Boston Dynamics is world-renowned for our ability to redefine the boundaries of what’s possible to do in hardware and software. Since our initial deployment, we have drawn on our experience at customer sites and our in-house expertise in perception, control, and planning to push the performance of our robot. We’ve expanded the types of cases we can move and increased the speed and reliability at which we move them. Boston Dynamics also recognizes the need for thorough testing, validation, and support as part of launching a product. Leveraging what we’ve learned from productizing our Spot robot, we’ve built teams and processes dedicated to reliability testing, quality assurance, field service, technical documentation, and technical support on Stretch.
Last, we need to practice like we play. We’ve created a large warehouse space where we test the hardware and software against the warehouse rigors of the real world. We’ve installed multiple types and brands of conveyors, we test with an assortment of case sizes and weights, and we put Stretch through a continuously changing set of case condition challenges, like damp cardboard, crushed cases, and weak tape. Testing every day in our own dusty and humid warehouse ensures our software and hardware deliver as expected for our customers.
We’ve built lightweight safety systems that enable Stretch to work at high speeds without drastically altering the inbound area. Our safety system is mounted onto a telescopic conveyor or offered as a collapsible fencing unit for flexible accordion conveyors that can travel from dock door to dock door. Both options are flexible enough to be deployed at different customer sites quickly, without major changes to existing infrastructure or operation.
Our safety systems allow Stretch to unload trailers while ensuring the safety of manual unloaders working at adjacent dock doors. The systems are designed to augment the experience of operators in the warehouse; this means providing fast and intuitive interfaces for operator assistance in addition to keeping them safe.
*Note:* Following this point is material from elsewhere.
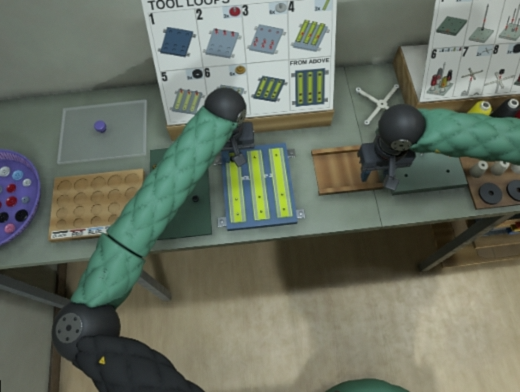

Our customers have been close collaborators with us on this journey, allowing us to test a new piece of technology on site and giving us invaluable feedback. We’ve learned a great deal about how Stretch contributes to and fits into their operations.
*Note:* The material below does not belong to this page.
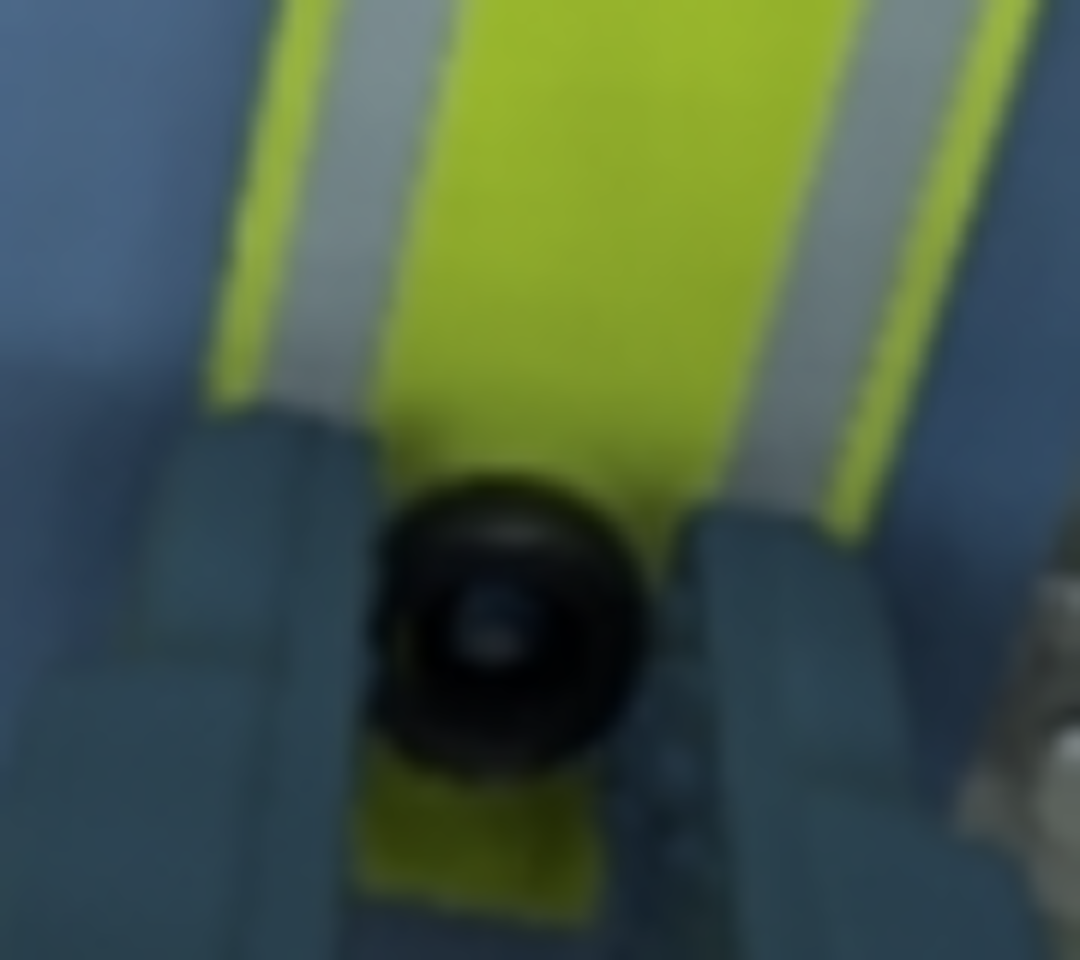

Stretch has proven itself time and again to our customers, delivering the reliability and performance they need. At some sites, Stretch robots are taking on 100% of inbound floor-loaded containers. These robots are in use every day, and customers are expanding the number of Stretches deployed across their networks. We could not have gotten to this point without the partnership of our early adopters.
What’s next for Stretch? We’re excited to have surpassed the 1 million case milestone, and to see the growing impact of Stretch for our customers. But we’re not done yet. We’re always at work refining the robot’s performance, and designing new features to optimize the way Stretch works for our customers and operators. At Boston Dynamics we develop robots to tackle industry’s toughest challenges, and with Stretch we’re just getting started.